Muito pelo contrário: busca, apenas, acabar com interpretações
distorcidas que, a bem da verdade, restringem a atuação ministerial nas
investigações criminais, especialmente no que diz respeito às prisões
cautelares (temporária e preventiva).
A Constituição vigente é clara ao estabelecer que a segurança pública é atividade exercida de forma ostensiva (pelo combate direto à criminalidade iminente) e pela investigação de crimes já praticados. Esta segunda função, que se desenvolve por intermédio de inquéritos instaurados e presididos por delegados de Polícia, fica a cargo da Polícia Federal e das Polícias Civis (denominadas Polícia Judiciária).
A mesma Carta Constitucional também definiu muito bem as funções do Ministério Público: garantiu sua participação ativa nas investigações criminais ao atribuir-lhe o controle externo da atividade policial, função exclusiva e indispensável ao futuro exercício da Ação Penal. Além disso, permitiu-lhe requisitar instauração de inquéritos policiais e diligências investigatórias a serem realizadas pela Polícia Judiciária (que, por sinal, é obrigada a atender à requisição).
Portanto, o que a PEC 37/2011 busca é apenas manter as funções institucionais nos exatos termos em que foram planejadas pelo nosso poder constituinte originário. E o faz com a seguinte normatização: “a apuração das infrações penais incumbem privativamente às polícias federal e civis”. Nada além disso.
Assim, sem alterar, em uma vírgula sequer, os poderes investigatórios já atribuídos ao Ministério Público, a PEC 37/2011, se aprovada, impedirá que este órgão, ao arvorar-se na condição de investigador policial, reduza sua capacidade postulatória especialmente em relação às prisões cautelares.

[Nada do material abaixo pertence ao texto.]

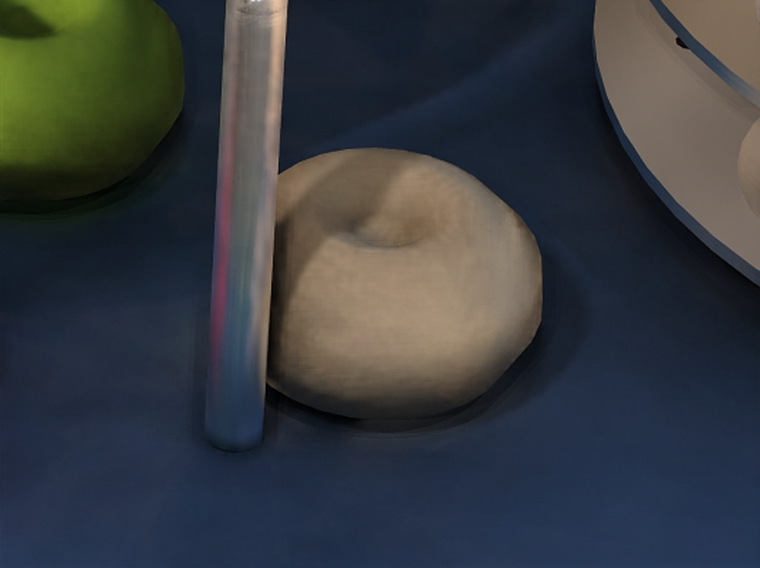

Isto porque, em tema relacionado às prisões, vigora o princípio da estrita legalidade, que impede qualquer interpretação extensiva ou analógica das regras que restringem a liberdade. Os dispositivos legais que permitem a decretação das prisões temporária e preventiva, por seus turnos, exigem, respectivamente, “inquérito policial” ou “investigação policial” como pressuposto de existência da custódia cautelar sem processo.
Neste sentido é o artigo 1º da Lei 7.960/1989, que permite a prisão temporária desde que imprescindível para as “investigações do inquérito policial”. O artigo 311 do Código de Processo Penal, no mesmo diapasão, admite prisão preventiva “em qualquer fase da investigação policial ou do processo penal”.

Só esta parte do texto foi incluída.